東大以外の入試でも、国語では「仮説」を立証できる証拠が問題文のどこかに息を潜めています。
要注意! ルールの通じない「悪問」には付き合わない勇気を
ただし、僕が国語の入試問題を無数に検証した結果、30~40校に1校くらいは、「答えは問題文に書いてある」という原理原則が通用しない不思議な出題をするところがあることに気づきました。
傲慢な言い方が許されるなら、そうした不可解な問題を出して入学する生徒を選別するような思慮の足りない学校には、入らないほうが無難だとさえ思います。
迷ったら原点回帰! 王道のプロセスで確実な正解をもぎ取れ
いずれにしても、「答えは問題文に書いてある」という原則に即して、「仮説」→「検証」で心情問題を解きましょう。
【解説】「見つからない!」と焦った時こそ深呼吸を
テスト本番で、「仮説」を立てて問題文を探したのに、どうしても「証拠」が見つからない……。そんな状況に陥ると、焦りから頭が真っ白になってしまうこともあるでしょう。しかし、「答えは必ず問題文にある」という大原則を知っていれば、冷静さを取り戻すことができます。

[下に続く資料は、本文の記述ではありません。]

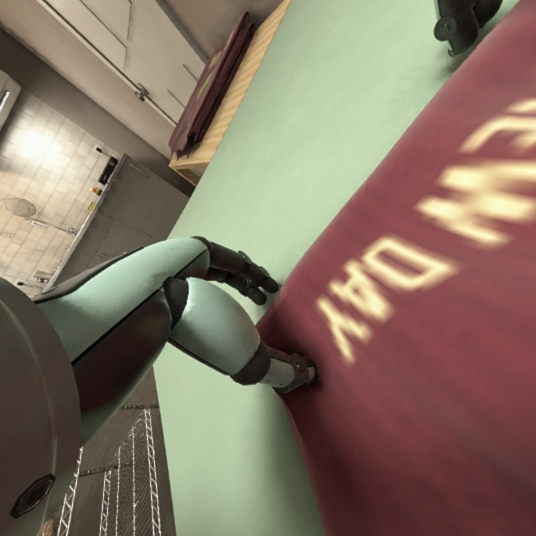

証拠がないということは、「自分の立てた仮説が間違っていたから立て直すべき」か、あるいは前述したような「そもそも出題として破綻している悪問である」かのどちらかでしかありません。潔く「仮説B」へ移行するか、あるいは「これは誰も論理的に解けない問題だ」と割り切ることで、貴重な試験時間を守り抜くことができます。
自分の「主観」というノイズを完全に排除する
また、この大原則を意識することは、国語の成績を不安定にさせる最大の敵である「主観の暴走」を防ぐことにも直結します。心情問題が苦手な人ほど、「自分だったらこう感じるから」と、本文に書かれていない自身の経験や常識を勝手に持ち込んでしまいがちです。
しかし、国語のテストは個人的な感想を問うものではありません。「本文という限られた世界のなかで、どのような因果関係が描かれているか」だけを客観的に見つけ出す、冷徹な探偵になりきることが確実な得点アップへの近道なのです。
過去問演習で志望校からの「メッセージ」を受け取ろう
これから志望校の過去問演習に取り組む際は、ぜひこの法則を「学校との相性を測るリトマス試験紙」として活用してみてください。「仮説」と「検証」のプロセスできれいに解ける問題を用意している学校は、受験生の論理的思考力を正当に評価しようとする誠実な学校です。
そうした良質な問題に繰り返し触れることであなたの読解力はさらに磨かれ、本番でも「必ずどこかに動かぬ証拠があるはずだ」という揺るぎない自信を持って、試験に臨めるようになるはずです。
※本稿は、『成績アップは「国語」で決まる! 偏差値45からの東大合格「完全独学★勉強法」』(ダイヤモンド社)より一部を抜粋・編集したものです。